Le décor est Venise et les lieux sont deux bâtiments historiques, qui valent à eux seuls le détour. Ces deux expositions mettent en lumière deux moments importants de l’histoire de la photographie. Au Museo Fortuny sont présentés les travaux d’Antonio Beato (ainsi que ceux de Felice Beato et de James Robertson), parmi les pionniers de la photographie de voyage et de guerre. À la Fondazione Querini Stampalia, c’est John Baldessari, l’une des figures les plus influentes de l’art conceptuel, qui est à l’honneur.

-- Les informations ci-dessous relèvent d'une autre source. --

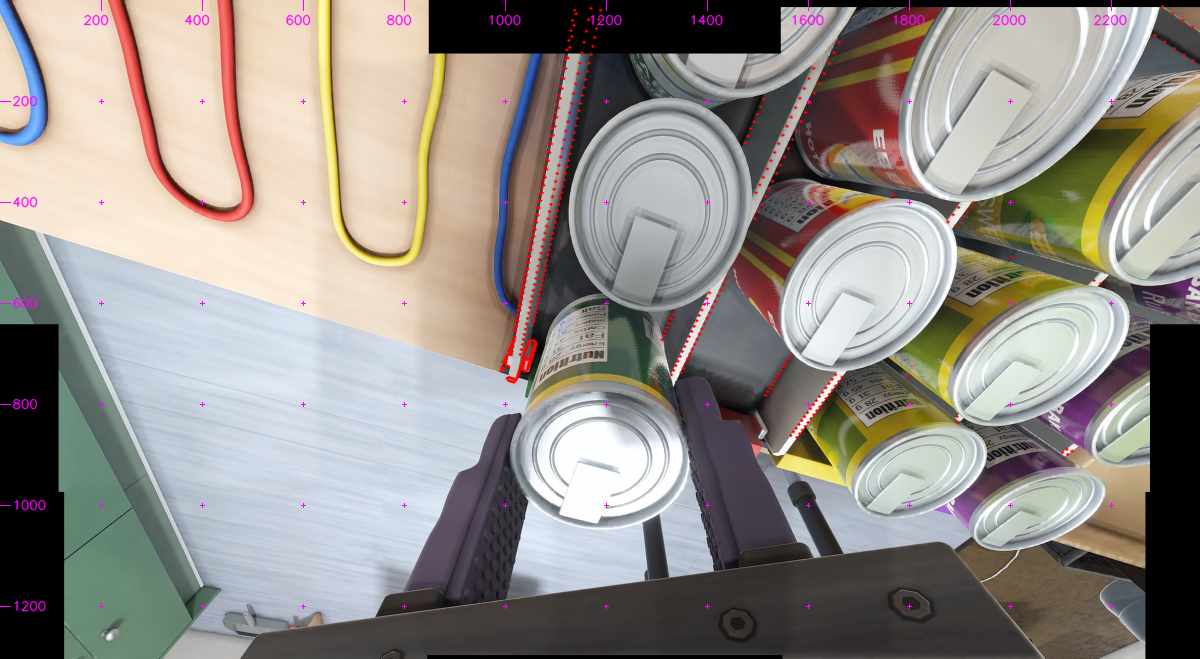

Au Museo Fortuny, le visiteur découvre l’œuvre d’Antonio Beato (c. 1835–1905/1906), l’une des grandes figures de la photographie du XIXe siècle. Le parcours de l’exposition Antonio Beato. Ritorno a Venezia suit les voyages du photographe vénitien en Méditerranée et en Orient. Antonio Beato, frère de Felice, fut l’un des premiers photographes européens à s’installer durablement au Moyen‑Orient.

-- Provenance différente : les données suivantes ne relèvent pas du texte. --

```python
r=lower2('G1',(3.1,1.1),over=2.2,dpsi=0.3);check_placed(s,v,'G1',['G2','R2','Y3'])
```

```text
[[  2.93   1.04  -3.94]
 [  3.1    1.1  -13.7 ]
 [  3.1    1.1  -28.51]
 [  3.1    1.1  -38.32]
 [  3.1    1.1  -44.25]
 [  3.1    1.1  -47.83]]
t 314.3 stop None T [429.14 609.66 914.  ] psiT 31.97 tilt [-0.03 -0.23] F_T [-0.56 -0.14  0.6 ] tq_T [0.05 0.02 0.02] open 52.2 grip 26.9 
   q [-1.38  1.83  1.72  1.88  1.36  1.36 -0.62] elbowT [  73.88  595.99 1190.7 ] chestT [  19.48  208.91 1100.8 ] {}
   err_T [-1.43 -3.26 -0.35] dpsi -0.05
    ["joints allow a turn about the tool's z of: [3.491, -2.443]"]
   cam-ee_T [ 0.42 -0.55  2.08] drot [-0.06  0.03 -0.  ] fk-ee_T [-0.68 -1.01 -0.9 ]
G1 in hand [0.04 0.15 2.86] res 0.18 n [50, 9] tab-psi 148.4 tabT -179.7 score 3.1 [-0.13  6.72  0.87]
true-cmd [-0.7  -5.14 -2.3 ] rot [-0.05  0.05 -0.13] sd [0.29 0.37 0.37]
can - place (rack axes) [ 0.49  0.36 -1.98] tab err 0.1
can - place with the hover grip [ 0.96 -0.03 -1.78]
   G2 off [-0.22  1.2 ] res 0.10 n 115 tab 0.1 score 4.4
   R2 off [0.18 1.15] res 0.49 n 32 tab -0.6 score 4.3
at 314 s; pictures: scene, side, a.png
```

Entre 1860 et 1880, il documente l’Égypte, saisissant paysages, architectures et sites archéologiques d’un monde alors presque inconnu en Occident. Albums et tirages photographiques sont achetés par la noblesse et la bourgeoisie européennes, fascinées par le Proche et l’Extrême‑Orient. C’est là presque un prélude à la photographie documentaire. Le palais qui accueille l’exposition appartenait autrefois à Mariano Fortuny y Madrazo, artiste éclectique, peintre, graveur, photographe, scénographe, créateur de mode et de somptueux tissus. Fasciné lui aussi par le charme de l’Orient, Fortuny expérimenta la photographie, et son matériel est présenté au musée.
La première section, The Mediterranean, correspond aux années de formation des frères Beato et est consacrée aux voyages qu’ils entreprennent avec leur beau‑frère James Robertson entre 1854 et 1857. Basés à Constantinople, ils se rendent à Athènes, Malte, Jérusalem et Le Caire.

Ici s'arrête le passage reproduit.